The estate tax is a leading cause of dissolution for thousands of family-run businesses. Estate tax planning further diverts
resources available for investment and employment.
The estate tax obstructs environmental conservation. The need to pay large estate tax bills often forces families to develop
environmentally sensitive land.
The estate tax violates the basic principles of a good tax system: it is complicated, unfair and inefficient.

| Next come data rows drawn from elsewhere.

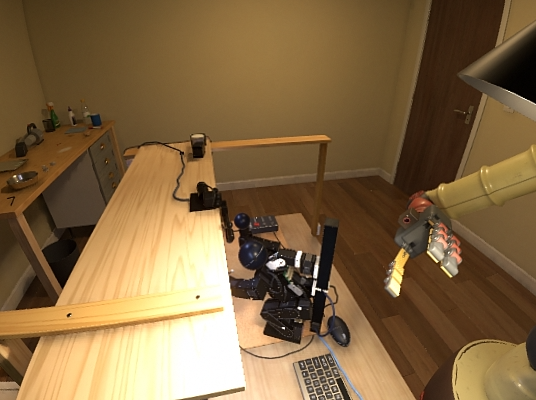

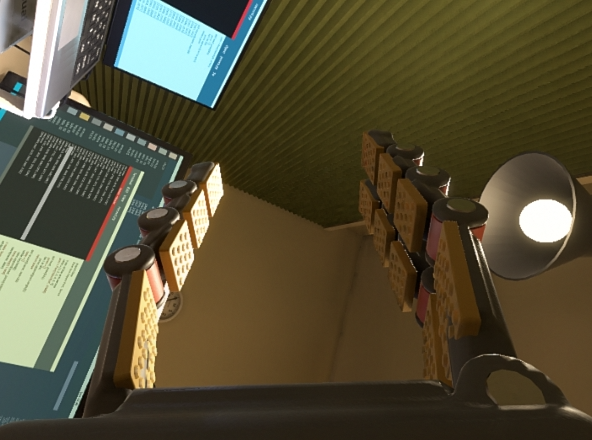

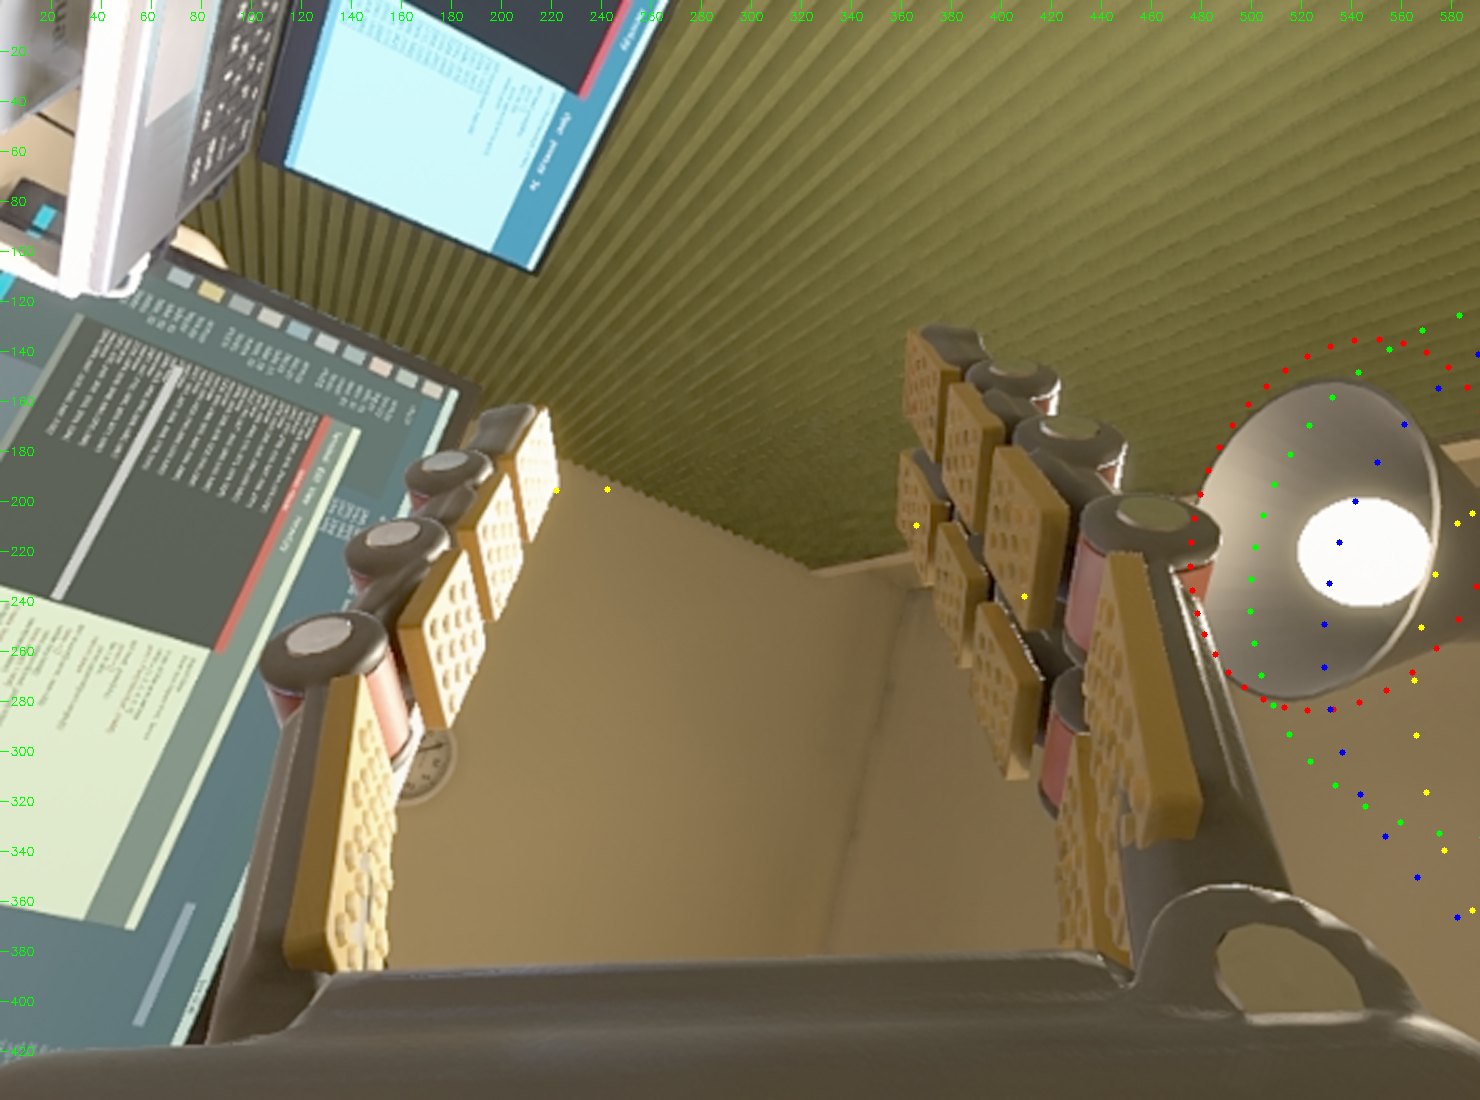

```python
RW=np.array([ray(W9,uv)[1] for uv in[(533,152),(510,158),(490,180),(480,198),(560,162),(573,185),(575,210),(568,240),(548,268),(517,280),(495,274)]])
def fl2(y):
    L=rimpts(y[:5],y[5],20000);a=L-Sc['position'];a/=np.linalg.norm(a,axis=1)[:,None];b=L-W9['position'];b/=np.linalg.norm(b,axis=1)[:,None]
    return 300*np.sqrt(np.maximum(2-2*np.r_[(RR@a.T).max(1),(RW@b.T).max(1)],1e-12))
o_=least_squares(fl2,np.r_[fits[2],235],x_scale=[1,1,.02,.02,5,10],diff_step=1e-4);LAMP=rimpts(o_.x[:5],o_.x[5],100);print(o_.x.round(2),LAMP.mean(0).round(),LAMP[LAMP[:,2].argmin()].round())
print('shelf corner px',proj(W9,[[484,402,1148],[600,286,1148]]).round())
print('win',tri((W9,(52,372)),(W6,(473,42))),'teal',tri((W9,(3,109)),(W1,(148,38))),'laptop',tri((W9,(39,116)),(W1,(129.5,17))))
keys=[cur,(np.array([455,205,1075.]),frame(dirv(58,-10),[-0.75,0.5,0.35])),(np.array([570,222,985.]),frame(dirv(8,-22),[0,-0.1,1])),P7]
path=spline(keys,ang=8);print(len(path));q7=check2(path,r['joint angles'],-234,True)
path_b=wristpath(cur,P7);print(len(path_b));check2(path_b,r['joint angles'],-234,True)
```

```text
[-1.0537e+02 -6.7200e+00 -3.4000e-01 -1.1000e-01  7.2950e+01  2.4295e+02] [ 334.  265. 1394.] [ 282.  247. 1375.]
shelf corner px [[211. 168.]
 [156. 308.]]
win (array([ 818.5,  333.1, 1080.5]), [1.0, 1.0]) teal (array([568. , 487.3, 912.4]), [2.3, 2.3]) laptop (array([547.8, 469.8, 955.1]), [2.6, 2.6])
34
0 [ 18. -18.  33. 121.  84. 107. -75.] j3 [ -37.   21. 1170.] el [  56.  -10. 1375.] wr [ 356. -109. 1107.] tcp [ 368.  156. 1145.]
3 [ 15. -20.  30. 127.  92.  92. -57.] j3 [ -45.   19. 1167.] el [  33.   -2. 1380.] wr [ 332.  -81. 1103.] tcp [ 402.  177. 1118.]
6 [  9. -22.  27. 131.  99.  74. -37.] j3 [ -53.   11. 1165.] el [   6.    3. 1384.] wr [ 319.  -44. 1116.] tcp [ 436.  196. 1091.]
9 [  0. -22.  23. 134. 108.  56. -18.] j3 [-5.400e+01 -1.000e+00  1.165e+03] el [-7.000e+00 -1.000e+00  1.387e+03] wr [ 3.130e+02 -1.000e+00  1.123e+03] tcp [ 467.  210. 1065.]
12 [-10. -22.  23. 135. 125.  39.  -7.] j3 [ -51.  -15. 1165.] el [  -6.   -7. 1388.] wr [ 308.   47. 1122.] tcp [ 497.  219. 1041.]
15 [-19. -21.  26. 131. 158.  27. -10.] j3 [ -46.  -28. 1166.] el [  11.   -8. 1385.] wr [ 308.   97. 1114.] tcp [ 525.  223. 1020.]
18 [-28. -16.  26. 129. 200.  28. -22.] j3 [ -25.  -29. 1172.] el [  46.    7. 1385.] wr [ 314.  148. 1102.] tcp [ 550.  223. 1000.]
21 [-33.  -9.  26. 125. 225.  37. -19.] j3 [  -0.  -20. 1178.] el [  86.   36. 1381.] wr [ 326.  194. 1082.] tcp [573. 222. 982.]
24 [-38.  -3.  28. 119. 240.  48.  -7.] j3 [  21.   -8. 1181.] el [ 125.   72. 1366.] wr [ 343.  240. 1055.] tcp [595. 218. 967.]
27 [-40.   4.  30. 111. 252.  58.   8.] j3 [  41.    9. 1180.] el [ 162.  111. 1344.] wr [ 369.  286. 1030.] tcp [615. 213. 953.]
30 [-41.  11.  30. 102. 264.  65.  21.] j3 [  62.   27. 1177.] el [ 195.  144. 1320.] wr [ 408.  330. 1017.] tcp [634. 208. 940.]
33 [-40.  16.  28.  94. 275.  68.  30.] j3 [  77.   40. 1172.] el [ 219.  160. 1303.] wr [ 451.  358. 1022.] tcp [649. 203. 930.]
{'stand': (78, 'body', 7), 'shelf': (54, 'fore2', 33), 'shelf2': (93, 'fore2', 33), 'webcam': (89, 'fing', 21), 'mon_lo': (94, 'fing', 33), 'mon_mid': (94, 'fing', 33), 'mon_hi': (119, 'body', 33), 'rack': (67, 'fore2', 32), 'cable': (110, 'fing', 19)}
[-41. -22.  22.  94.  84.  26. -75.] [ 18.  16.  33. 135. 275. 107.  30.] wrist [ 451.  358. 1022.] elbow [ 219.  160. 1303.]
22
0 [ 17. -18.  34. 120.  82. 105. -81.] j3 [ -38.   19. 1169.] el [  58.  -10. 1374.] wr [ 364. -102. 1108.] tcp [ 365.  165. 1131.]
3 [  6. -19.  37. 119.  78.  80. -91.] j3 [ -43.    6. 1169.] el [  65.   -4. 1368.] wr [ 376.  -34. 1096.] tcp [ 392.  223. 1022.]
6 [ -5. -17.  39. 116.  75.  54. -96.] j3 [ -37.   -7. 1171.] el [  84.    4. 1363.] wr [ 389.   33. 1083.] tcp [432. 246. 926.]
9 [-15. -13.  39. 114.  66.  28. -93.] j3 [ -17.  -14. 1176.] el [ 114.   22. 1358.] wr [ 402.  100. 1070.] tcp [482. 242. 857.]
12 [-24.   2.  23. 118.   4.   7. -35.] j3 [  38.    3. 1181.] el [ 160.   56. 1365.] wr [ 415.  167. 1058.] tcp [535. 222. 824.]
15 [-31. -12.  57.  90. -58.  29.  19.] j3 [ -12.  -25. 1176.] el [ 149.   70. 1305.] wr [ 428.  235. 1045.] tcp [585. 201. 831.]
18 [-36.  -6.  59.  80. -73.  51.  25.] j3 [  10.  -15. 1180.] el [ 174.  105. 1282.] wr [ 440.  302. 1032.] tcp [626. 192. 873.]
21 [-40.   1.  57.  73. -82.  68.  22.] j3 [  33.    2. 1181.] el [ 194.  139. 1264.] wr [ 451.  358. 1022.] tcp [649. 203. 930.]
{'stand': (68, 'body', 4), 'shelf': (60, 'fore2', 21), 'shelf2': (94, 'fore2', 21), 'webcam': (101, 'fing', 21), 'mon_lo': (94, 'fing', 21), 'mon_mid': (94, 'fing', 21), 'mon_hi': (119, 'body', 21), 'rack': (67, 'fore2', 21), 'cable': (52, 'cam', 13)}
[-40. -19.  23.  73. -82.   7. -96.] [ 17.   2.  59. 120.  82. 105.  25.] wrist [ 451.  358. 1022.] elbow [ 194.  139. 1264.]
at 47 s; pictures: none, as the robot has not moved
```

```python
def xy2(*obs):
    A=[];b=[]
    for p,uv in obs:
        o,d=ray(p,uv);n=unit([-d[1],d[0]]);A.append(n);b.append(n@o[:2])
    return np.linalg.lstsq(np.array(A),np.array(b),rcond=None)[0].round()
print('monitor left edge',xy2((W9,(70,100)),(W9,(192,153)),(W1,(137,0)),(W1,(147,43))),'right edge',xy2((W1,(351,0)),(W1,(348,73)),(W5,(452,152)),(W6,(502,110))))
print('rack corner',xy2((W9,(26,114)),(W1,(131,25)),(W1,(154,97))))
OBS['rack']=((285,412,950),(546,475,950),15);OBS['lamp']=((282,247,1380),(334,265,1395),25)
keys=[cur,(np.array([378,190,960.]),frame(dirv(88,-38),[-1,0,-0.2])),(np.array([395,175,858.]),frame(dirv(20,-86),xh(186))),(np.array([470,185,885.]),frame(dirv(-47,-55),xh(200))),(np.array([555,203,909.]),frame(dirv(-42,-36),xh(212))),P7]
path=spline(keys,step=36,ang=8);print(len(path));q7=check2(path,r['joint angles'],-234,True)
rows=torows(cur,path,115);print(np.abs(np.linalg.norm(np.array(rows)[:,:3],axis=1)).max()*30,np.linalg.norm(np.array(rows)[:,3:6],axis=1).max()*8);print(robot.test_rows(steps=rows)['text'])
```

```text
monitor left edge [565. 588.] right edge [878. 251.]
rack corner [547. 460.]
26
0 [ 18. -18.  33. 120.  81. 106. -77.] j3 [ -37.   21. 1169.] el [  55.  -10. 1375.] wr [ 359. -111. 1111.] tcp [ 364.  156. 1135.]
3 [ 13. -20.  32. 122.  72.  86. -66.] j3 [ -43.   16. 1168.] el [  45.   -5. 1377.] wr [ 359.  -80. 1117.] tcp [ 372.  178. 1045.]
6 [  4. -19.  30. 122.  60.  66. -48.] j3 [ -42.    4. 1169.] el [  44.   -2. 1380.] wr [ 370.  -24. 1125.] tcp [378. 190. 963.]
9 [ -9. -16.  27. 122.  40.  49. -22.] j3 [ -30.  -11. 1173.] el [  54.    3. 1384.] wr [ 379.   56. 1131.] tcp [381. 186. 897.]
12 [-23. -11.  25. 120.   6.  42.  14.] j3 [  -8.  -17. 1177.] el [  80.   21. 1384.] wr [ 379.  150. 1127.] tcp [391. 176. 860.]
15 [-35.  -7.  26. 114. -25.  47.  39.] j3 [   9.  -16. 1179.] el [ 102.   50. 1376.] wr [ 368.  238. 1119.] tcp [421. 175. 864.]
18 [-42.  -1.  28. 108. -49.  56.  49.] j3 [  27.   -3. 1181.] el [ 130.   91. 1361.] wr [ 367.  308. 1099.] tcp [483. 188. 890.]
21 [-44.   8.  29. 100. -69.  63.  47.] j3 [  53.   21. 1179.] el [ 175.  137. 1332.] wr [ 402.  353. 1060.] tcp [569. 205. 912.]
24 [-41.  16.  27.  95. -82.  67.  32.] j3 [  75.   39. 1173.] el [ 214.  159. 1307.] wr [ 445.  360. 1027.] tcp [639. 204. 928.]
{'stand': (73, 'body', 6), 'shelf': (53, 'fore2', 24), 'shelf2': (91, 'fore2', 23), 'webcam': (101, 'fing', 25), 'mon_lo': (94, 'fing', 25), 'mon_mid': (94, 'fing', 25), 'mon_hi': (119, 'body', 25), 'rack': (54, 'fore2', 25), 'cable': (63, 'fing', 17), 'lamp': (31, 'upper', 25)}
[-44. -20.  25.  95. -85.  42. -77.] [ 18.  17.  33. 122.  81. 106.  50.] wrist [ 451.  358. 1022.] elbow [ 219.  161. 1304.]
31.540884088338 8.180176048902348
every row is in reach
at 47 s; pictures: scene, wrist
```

      In addition, a review of the arguments in favor of the estate tax suggests that the tax produces no benefits that would justify the large social and
economic costs.

The estate tax is a "virtue tax" in the sense that it penalizes work, saving and thrift in favor of large-scale consumption.
Empirical and theoretical research indicates that the estate tax is ineffective at reducing inequality, and may actually increase
inequality of consumption.
The enormous compliance costs associated with the estate tax are of the same general magnitude as the tax's revenue yield, or
about $23 billion in 1998.
The deduction for charitable bequests stimulates little or no additional giving.
The estate tax raises very little, if any, net revenue for the federal government. The distortionary effects of the estate tax result
in losses under the income tax that are roughly the same size as estate tax revenue.


house.gov

The JEC seems to think little of the Estate Tax in the broad view.